One of my earliest memories comes from the first time my family and I lived in Germany—of me escaping from my parents, walking on a red carpet, and approaching a gaping castle gate. I can’t recall if these are all one castle or several, but every now and then in the present, I get a glimpse of what I might have seen as a toddler.

Fast forward to the second time I came to Germany during my sophomore year in college. After a quick trip to a local backerei, my parents took my brother and me to visit a couple ruined castles, the first being Reussenstein. Dad kept asking me if I remembered anything, but I didn’t. Then he told me about the time he took my brother and I there when we were kids. I had wandered off, and Dad thought I fell off a cliff. Turns out, I had gone back to the car.

Bleary-eyed and jetlagged, the visit during my sophomore year seemed surreal, touching the stone walls, breathing in the damp air, seeing the layout of the forest and towns below. Four years later, I can’t get enough of ruined castles, and I even have favorites among the ones we’ve been to.

Over those years, I can’t say I’m an expert—does such a thing exist?—but I’ve learned quite a bit. Here are just a couple tips for you writers who may dabble in castling whether it be in real life or in books.

A City within a City

“Guys, I want a castle.” —Flynn Rider, Tangled

A castle isn’t just an overly fortified mansion with a throne room and a dungeon. More often than not, it’s a self-sustaining civilization on its own, meant to withstand a siege and still be able to carry on with life in times of peace. As such, most castles would contain everything from a barracks and weaponry to a chapel and kitchen.

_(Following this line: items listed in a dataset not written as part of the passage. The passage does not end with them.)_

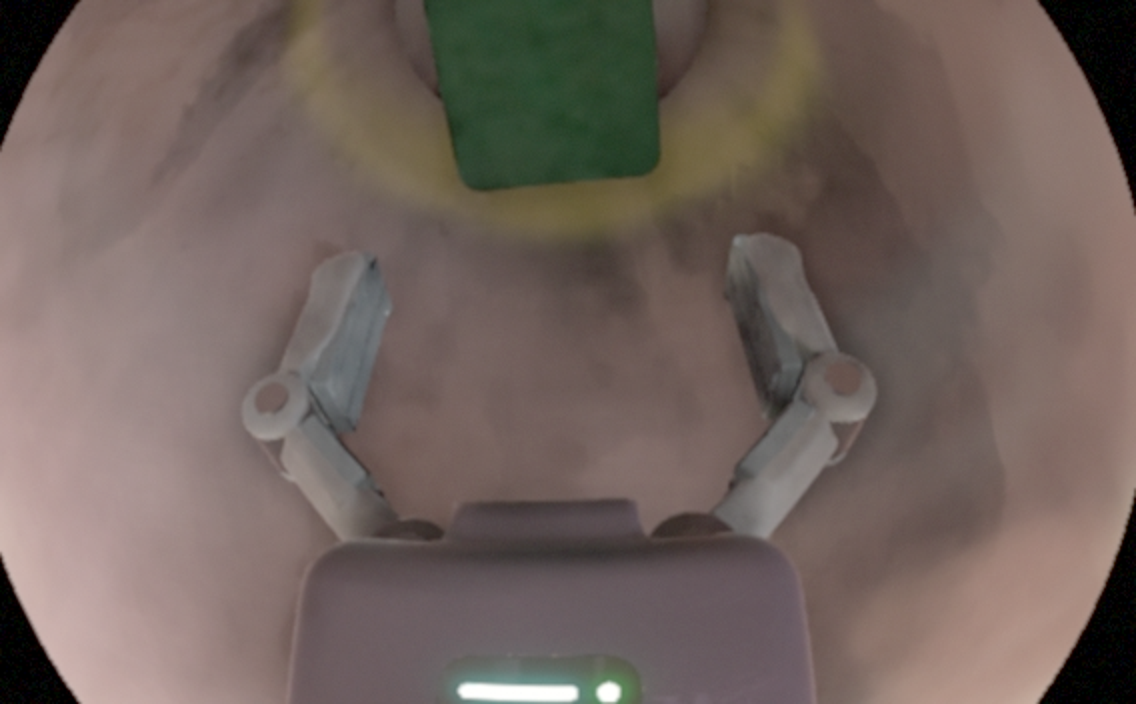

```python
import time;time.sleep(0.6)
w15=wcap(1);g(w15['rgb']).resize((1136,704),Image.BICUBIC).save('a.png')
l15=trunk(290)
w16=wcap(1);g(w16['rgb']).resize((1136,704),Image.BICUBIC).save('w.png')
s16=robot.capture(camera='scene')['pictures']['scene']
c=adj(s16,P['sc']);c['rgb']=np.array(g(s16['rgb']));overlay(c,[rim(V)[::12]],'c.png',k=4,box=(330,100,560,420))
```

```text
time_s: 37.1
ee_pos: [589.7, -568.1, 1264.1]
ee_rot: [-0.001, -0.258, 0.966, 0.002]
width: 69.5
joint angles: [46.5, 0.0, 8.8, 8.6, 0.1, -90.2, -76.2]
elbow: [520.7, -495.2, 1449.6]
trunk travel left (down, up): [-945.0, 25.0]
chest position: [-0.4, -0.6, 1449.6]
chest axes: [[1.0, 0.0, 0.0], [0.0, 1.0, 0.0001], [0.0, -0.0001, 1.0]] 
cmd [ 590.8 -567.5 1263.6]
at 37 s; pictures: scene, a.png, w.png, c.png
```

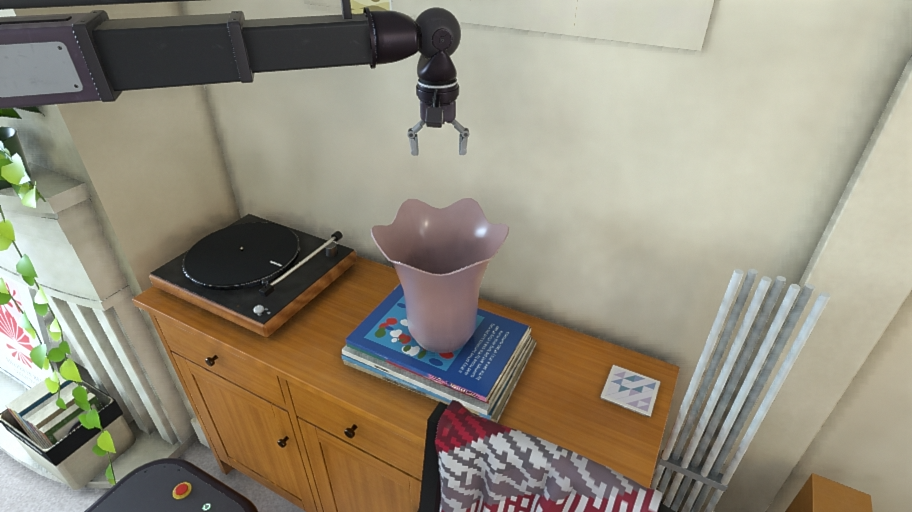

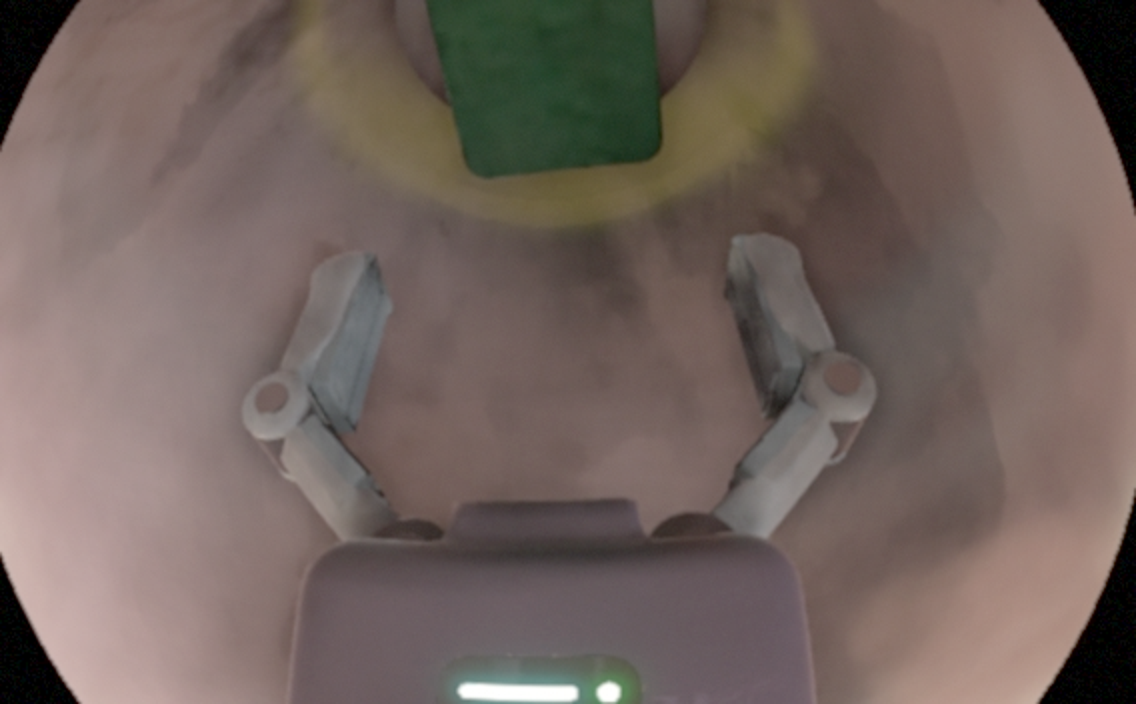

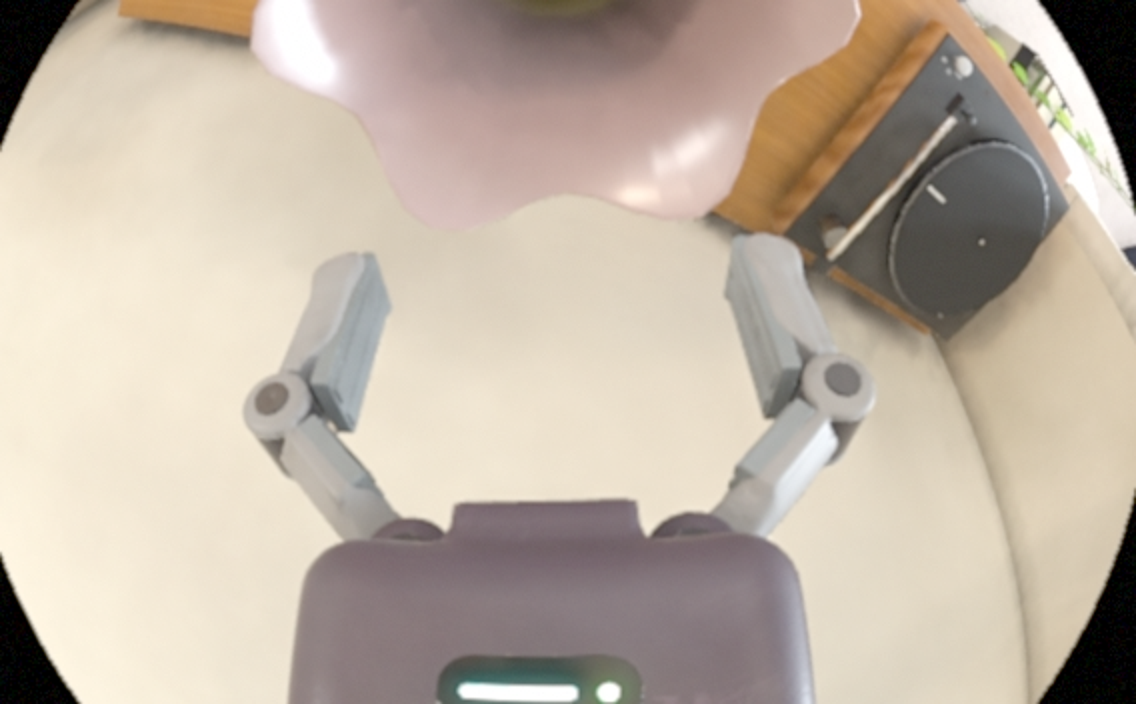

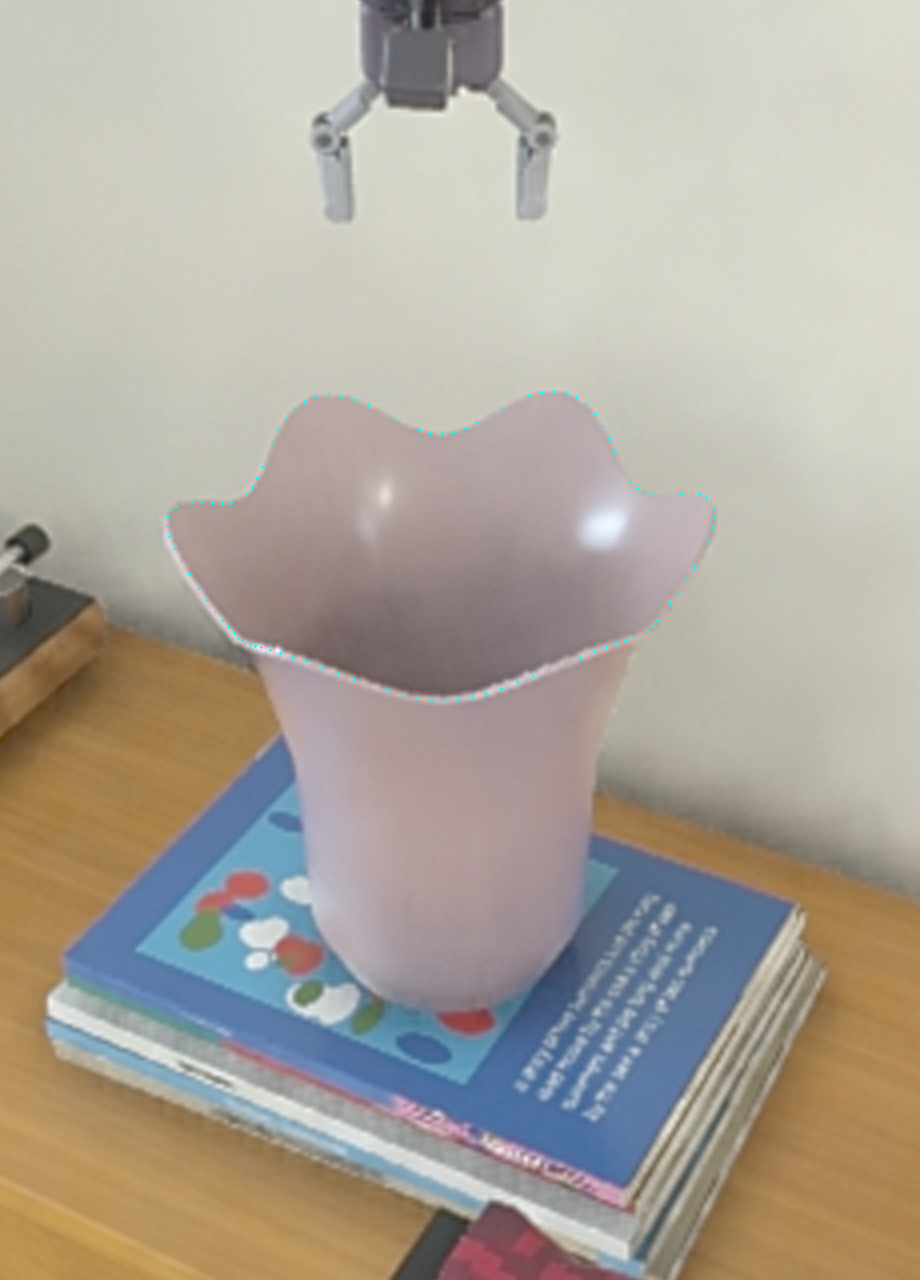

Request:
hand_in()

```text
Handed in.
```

The three main parts of the castle include the outer wall, the courtyard, and the keep. Once you have those parts, it’s easier to establish where the other rooms are. And one of the things I’ve found about most European castles—at least the ones that are still intact—most of them are not set up like an American hotel. In other words, they don’t always have a nice little hallway right outside all the rooms allowing for a structured layout. Instead, most of the rooms are adjoining.

Citadels and Strongholds

Size matters when it comes to castles, particularly when it comes to building costs and upkeep. Smaller castles are easier to maintain but may be harder to defend whereas larger castles require greater costs to maintain and are harder to attack. Likewise, the style and material of the castle will often depend on where it’s built. Many older castles are assembled with the local stones, giving the building a more rugged look, while more recent castles appear more finished and may have imported stone.

Also, as much as I’m a fan of Lord of the Rings, I always wonder how Minas Tirith was maintained by a country that barely managed to fight off the forces of Mordor. Seriously, where did all the resources come from? Edoras (even though it’s more of a walled city) and Helms Deep, on the other hand, seem like more realistic and sizable castles.

Schloss Neuschwanstein

Movies tend to make castles look much larger than is practical. Castles were and continue to be incredibly difficult to maintain. Not all ruined castles are in ruins today because they were attacked. Some fell into decay because they were abandoned. Other castles, like Schloss Neuschwanstein, were built at a later time for decoration and for their architecture, nearly bankrupting the country, rather than for practical defense.

Practicality and Towers

Did you know that most towers in castles curve up and to the left? This feature is for defense purposes. Should the castle ever be breached, the defenders would have the upper hand because the center pillar of the tower would block all incoming right-handed swordsman while the defenders would have all the room they needed from the top.

In the Palace of Rygia actually addresses this point when one army uses left-handed swordsmen in their attempt to infiltrate the castle.

One of my pet peeves in films is when they don’t care about how towers are structured when in fact, they are one of the biggest defensive points if the castle is breached. (Sorry Beauty and the Beast fans, but nobody builds towers with stairways going both directions.)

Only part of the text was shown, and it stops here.